Matilde Aguilar Garcia (right) and Lorna Aguilar bag groceries for delivery to seniors who aren’t able make it to the Mobile Grocery Truck at Eden Issei Terrace in Hayward, CA. “Before, people would come over and knock on my door and say ‘I’m hungry.’ ‘Here,’ I’d say, and I’d give them this or that from what I had. Can you imagine what it takes to get to the point of knocking on someone’s door? Even me, I’ve felt ashamed in the past to tell my daughters that I don’t have this or that," Aguilar Garcia said. "But with [the Mobile Grocery Truck], now there’s a support here. It’s fresh and it’s within our reach. And volunteering helps me feel like I give a little of what I’m receiving. Instead of lying down and watching TV, I’m moving my body and my heart. It fills me with joy. I don’t feel tired. I feel joy.”
Volunteer Jean Huckalby helps other seniors serve themselves from the Mobile Grocery Truck at Westlake Christian Terrace in Oakland, CA. “I like helping. I like helping people," she said. "I was a nurse all of my life so I’ll do anything that I can for someone -- it just gives me a joy. The groceries are helpful because our income is so low. Now nobody is saying ‘well, I don’t know what I’m going to cook.’ ”
Geraldine Bownds volunteers with the Mobile Grocery Truck at the Hayward Area Senior Center in Hayward, CA. “I just like to be around people. I don’t want to stay home and stagnate," she said. "I need the food, I have a lot of time to give away, so I come up to help and I like doing this.”

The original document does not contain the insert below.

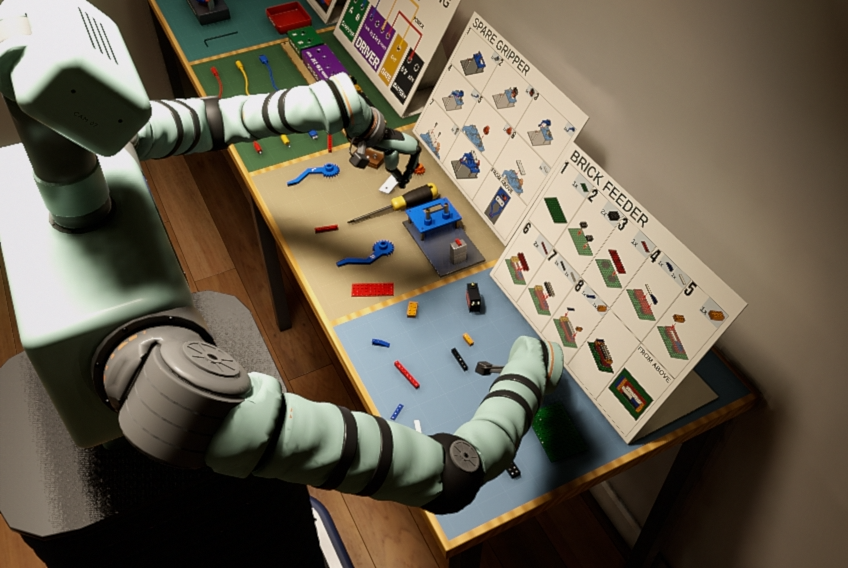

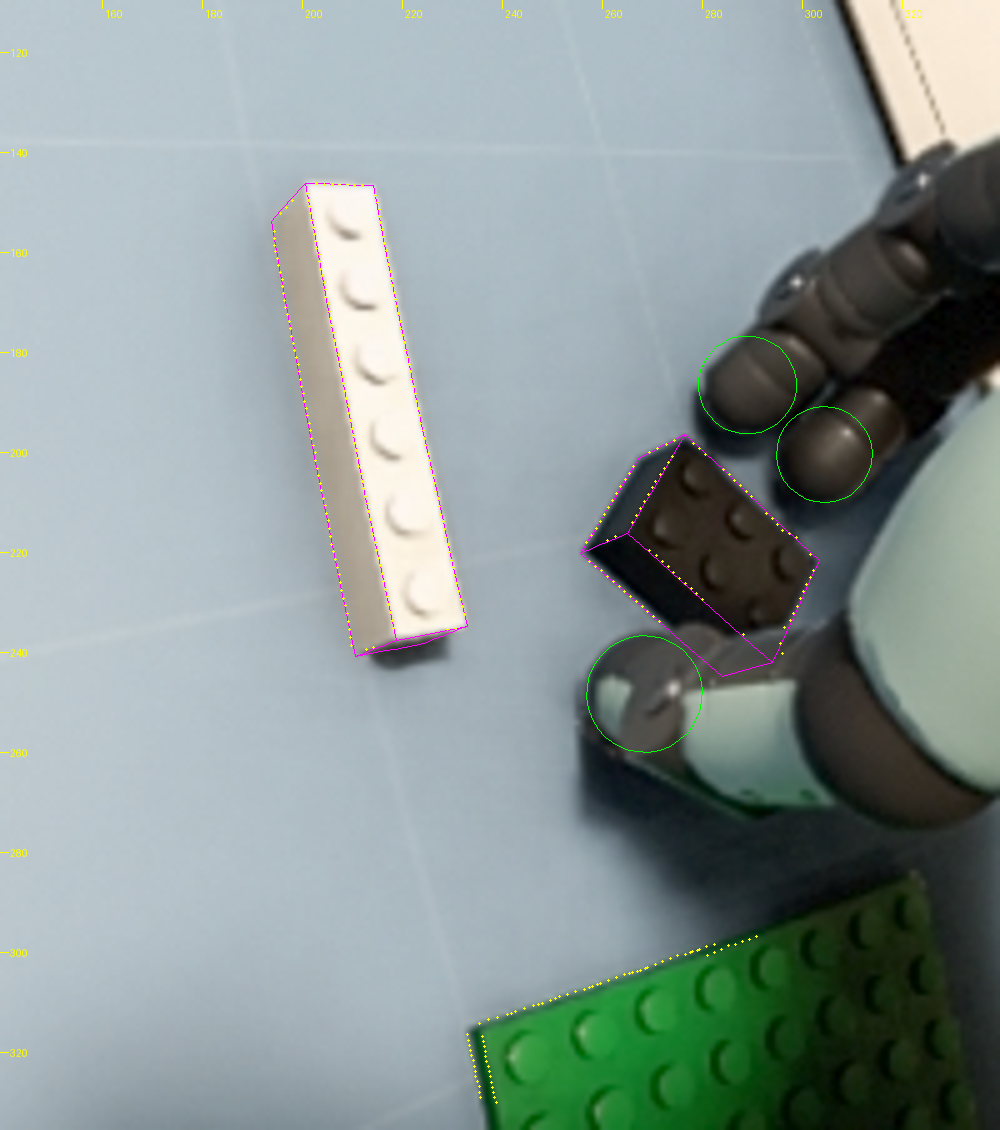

Krista Lucchesi is the Mercy Brown Bag Program Director at Mercy Retirement & Care Center in Oakland, CA. “Seniors in Alameda County, they are trying to be able to afford their medicine, their transportation, their utilities, their rent, so their budgets end up getting to the point where nothing is left for food," Lucchesi said. "Without the truck, they end up going without anything in their cupboards. The best part [of this work] is by far hearing the phone calls of folks who need groceries and knowing that we’ll be able to make a difference.
The Mobile Grocery Truck serves seniors at Westlake Christian Terrace in Oakland, CA. Click here to learn more about the program.

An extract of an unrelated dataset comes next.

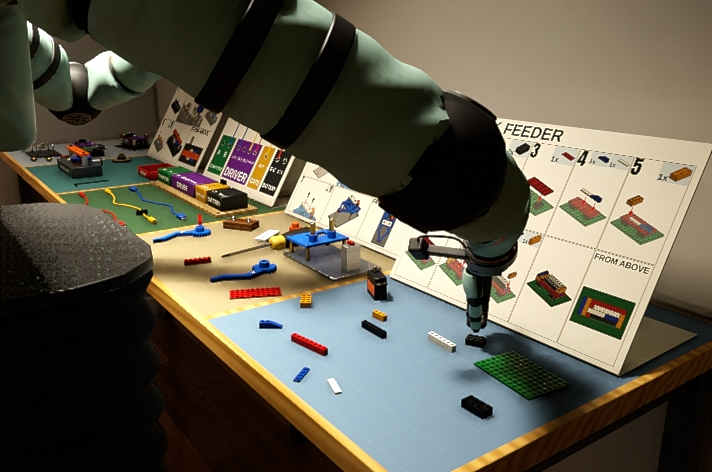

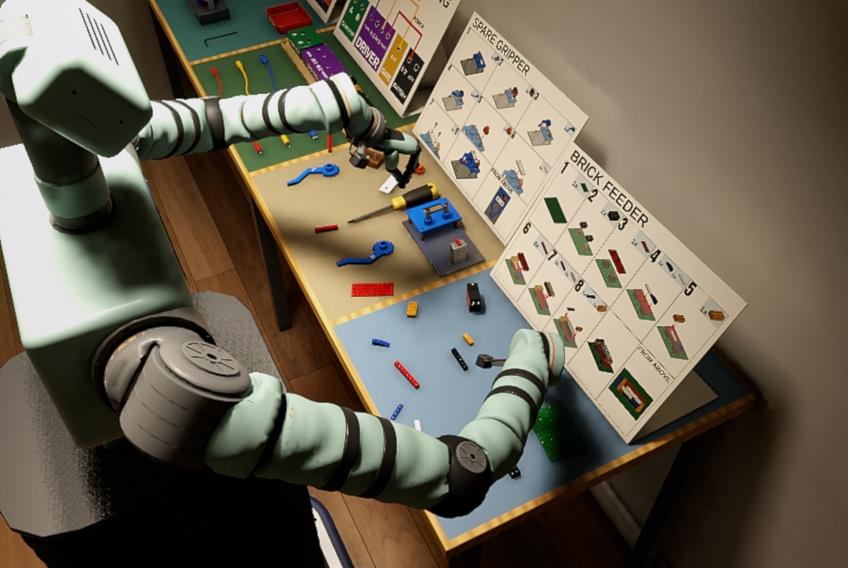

Krista Lucchesi, director of Mercy Brown Bag Program, said that in 2018, the 500 seniors who volunteer helped distribute nearly one and a half million pounds of food. There’s a specific need in the California county; many low-income seniors in the area can’t afford to keep themselves fed. But it’s not a phenomenon unique to the area. According to the National Council on Aging. More than 25 million Americans ages 60 and over are living at or below the federal poverty level of $29,425 a year. Many who live above the poverty level still struggle to meet monthly living expenses, the NCOA says.
“They are trying to make it in Alameda County, which is very expensive, to be able to afford their medicines, their transportation, their utilities, their rent and on and on,” Lucchesi said. “And so, without Mercy Brown Bag Program, they end up going without anything in their cupboards… they tell us how they are now able to make it to the end of the month and have nutritious groceries so that their blood sugar doesn’t go up and they don’t have to go to the hospital anymore.”
The program also provides other benefits to those who are helping provide Mercy Brown Bag’s food services. Lucchesi said, “We have seen that volunteering is probably equally as important to their health as the food itself because giving back, being part of the community, helping others, it does wonders for your socializing, for your spirit, for your soul.”
Geraldine Bownds, a volunteer and recipient, said, “I just like to be around people. I don’t want to stay home and stagnate. I need the food, I have a lot of time to give away, so I just come to help and I like doing this.”